Contar con Dios en la vida cotidiana es más que orar, también es obedecer Su guía y confiar en Él.

¿Alguna vez has notado cuántos problemas tiene que resolver una mujer en un día? Además de sus responsabilidades en el trabajo y en el hogar, a menudo necesita ayudar a su marido y a su familia y también tener tiempo para sus amigos y sus estudios.

Con su esencia decidida, la mujer no suele esperar y hace lo que hay que hacer. Sin embargo, hay un grupo de mujeres que necesitan tomar conciencia: aquellas que, a pesar de poner todas sus fuerzas en lo que hacen, no consideran a Dios en sus luchas diarias.

Al contrario de lo que muchos imaginan, considerar a Dios no se limita a orar, sino que también implica seguir Su guía. La respuesta que recibimos no siempre es la que queremos escuchar, pero quien cree en el poder Divino la obedece.

SEÑALES DE OBEDIENCIA
¿Cómo sabes si realmente crees? La Sra. Viviane Freitas responde a esta pregunta: “A veces uno tiene sus propios gustos, su forma de pensar y no quiere aceptar la guía que Dios le da, porque quiere hacer su voluntad. Entonces crees en tu voluntad y la cumples más que a la Voluntad de Dios y eso es lo que separa a los que creen de los que no creen”.

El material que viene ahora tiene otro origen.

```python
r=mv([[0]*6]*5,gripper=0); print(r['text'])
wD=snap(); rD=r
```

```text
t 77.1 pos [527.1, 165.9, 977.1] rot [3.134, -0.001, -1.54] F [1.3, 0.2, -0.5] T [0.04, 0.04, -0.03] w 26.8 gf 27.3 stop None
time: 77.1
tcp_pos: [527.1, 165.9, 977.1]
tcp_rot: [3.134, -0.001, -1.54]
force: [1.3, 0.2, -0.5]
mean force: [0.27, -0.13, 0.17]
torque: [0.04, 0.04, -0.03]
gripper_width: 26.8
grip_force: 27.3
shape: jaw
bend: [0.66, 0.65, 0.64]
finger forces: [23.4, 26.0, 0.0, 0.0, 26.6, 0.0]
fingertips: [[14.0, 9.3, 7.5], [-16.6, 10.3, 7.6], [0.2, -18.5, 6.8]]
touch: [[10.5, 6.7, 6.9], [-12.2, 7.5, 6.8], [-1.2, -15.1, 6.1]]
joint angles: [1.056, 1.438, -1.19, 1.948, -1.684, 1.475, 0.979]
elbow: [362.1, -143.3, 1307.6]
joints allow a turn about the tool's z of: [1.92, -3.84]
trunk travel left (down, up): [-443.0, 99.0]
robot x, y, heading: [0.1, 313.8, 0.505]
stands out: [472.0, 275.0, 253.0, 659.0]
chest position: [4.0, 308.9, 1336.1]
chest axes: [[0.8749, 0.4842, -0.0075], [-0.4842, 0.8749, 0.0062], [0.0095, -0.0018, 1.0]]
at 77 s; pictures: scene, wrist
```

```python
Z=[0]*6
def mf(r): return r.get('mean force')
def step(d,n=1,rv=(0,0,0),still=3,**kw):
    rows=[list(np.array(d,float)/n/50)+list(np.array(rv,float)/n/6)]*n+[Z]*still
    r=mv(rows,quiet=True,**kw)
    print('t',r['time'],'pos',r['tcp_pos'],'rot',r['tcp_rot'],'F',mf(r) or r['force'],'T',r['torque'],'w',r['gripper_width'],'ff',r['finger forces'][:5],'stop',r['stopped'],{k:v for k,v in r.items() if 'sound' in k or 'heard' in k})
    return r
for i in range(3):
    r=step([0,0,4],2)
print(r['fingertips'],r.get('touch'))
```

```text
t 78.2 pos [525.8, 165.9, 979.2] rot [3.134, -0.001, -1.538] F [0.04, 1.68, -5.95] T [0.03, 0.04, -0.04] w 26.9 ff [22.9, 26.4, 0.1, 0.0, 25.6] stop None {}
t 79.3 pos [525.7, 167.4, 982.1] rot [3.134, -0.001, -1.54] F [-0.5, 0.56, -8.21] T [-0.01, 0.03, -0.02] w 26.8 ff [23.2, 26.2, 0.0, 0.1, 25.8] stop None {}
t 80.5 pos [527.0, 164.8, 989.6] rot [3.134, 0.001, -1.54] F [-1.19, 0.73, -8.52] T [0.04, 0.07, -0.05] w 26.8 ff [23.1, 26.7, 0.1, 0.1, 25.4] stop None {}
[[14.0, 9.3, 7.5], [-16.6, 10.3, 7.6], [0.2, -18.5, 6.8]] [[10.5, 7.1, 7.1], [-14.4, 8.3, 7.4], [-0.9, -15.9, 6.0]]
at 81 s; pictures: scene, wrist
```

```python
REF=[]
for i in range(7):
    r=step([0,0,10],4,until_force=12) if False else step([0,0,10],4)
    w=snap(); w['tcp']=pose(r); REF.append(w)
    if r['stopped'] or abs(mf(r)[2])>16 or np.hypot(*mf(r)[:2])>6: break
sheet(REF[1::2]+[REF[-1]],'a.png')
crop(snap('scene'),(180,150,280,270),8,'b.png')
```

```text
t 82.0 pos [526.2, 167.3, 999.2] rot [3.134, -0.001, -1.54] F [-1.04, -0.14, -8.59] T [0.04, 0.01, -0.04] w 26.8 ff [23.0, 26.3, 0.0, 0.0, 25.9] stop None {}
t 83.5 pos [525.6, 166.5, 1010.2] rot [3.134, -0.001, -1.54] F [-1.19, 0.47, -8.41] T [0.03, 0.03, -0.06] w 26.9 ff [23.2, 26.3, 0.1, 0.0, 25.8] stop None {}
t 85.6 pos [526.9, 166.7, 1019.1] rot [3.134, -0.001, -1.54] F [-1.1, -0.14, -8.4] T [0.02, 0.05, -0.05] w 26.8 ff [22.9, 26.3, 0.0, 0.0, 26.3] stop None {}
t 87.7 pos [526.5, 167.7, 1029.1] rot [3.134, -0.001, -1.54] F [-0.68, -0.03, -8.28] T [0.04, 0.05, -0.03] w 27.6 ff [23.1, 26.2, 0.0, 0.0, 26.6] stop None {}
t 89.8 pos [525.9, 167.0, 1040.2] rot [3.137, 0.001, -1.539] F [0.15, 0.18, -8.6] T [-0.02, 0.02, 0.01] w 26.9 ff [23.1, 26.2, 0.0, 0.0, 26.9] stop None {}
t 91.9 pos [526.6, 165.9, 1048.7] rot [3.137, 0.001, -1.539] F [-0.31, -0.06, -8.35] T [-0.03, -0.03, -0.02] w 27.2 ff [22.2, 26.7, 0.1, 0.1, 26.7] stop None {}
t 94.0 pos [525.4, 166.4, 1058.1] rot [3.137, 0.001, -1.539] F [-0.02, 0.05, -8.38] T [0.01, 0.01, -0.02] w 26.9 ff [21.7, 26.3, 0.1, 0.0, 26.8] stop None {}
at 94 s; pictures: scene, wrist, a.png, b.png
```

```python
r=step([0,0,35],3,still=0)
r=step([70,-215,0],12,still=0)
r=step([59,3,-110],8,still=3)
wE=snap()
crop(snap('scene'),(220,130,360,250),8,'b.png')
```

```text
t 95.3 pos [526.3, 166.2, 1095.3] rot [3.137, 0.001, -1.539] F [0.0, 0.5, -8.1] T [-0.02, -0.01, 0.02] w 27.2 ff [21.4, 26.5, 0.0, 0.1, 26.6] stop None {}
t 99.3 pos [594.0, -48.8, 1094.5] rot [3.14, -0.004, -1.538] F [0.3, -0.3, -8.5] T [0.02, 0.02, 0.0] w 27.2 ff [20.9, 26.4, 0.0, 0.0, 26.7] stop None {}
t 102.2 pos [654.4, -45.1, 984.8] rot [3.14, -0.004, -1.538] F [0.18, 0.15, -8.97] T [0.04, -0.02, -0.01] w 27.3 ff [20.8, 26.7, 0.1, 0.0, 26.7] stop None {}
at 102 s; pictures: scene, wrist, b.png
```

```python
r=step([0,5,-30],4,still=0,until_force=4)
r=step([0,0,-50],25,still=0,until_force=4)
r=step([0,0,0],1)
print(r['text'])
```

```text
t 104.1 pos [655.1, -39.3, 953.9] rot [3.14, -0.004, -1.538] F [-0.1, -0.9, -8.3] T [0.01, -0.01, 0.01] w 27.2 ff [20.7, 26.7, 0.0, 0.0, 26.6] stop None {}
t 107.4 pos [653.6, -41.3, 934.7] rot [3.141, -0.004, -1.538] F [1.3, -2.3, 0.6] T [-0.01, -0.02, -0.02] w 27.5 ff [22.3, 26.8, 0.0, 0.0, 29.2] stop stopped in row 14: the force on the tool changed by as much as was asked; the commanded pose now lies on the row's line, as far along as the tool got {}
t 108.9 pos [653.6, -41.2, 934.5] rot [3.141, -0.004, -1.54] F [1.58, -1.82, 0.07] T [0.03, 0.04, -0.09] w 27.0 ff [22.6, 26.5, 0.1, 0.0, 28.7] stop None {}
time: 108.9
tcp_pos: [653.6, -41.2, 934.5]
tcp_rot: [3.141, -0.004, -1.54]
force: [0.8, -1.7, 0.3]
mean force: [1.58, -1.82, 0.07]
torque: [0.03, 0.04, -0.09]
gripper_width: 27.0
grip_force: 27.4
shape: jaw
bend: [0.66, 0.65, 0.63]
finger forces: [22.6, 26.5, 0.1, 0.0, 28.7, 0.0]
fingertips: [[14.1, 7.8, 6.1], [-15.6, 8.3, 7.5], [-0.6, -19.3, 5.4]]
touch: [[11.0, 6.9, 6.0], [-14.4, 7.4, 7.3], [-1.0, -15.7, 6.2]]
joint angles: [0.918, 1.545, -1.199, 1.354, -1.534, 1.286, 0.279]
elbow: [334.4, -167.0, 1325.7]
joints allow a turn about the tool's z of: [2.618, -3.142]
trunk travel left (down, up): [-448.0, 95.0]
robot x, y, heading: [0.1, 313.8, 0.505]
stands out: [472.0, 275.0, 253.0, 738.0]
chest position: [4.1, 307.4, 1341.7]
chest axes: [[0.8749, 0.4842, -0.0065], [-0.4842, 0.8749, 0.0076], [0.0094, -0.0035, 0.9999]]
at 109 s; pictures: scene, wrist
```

En la práctica, las personas que creen en Dios son humildes, aceptan el cambio y están dispuestas a aprender. “Los que no creen ni siquiera quieren oír hablar de la Verdad, porque quieren imponer su forma de pensar. Entonces no confían en Dios y no cuentan con Él, no aceptan el aprendizaje y esto es muy grave”, advierte Viviane en su blog.

En la vida cotidiana, una mujer que sigue su propia voluntad puede incluso pensar que lo está haciendo muy bien, pero está desperdiciando la oportunidad de contar con Aquel que conoce el pasado, el presente y el futuro y quiere lo mejor para el ser humano, como es mostrado en la Biblia en Jeremías 29.11-12.

El cambio está a tu disposición
El primer paso para cambiar es reconocer que no has obedecido la Palabra de Dios, a pesar de creer en Él. A continuación, debes tomar una decisión. “Si hasta ahora te resististe y quisiste hacer todo a tu manera, puedes decidir creer, tomar una actitud completamente diferente a la que venías tomando y lanzarte a la Voluntad de Dios”, enseña Viviane.

La obediencia no facilita el camino, pero trae paz y la certeza de que el control de todo está verdaderamente en manos de quien sabe lo que hace.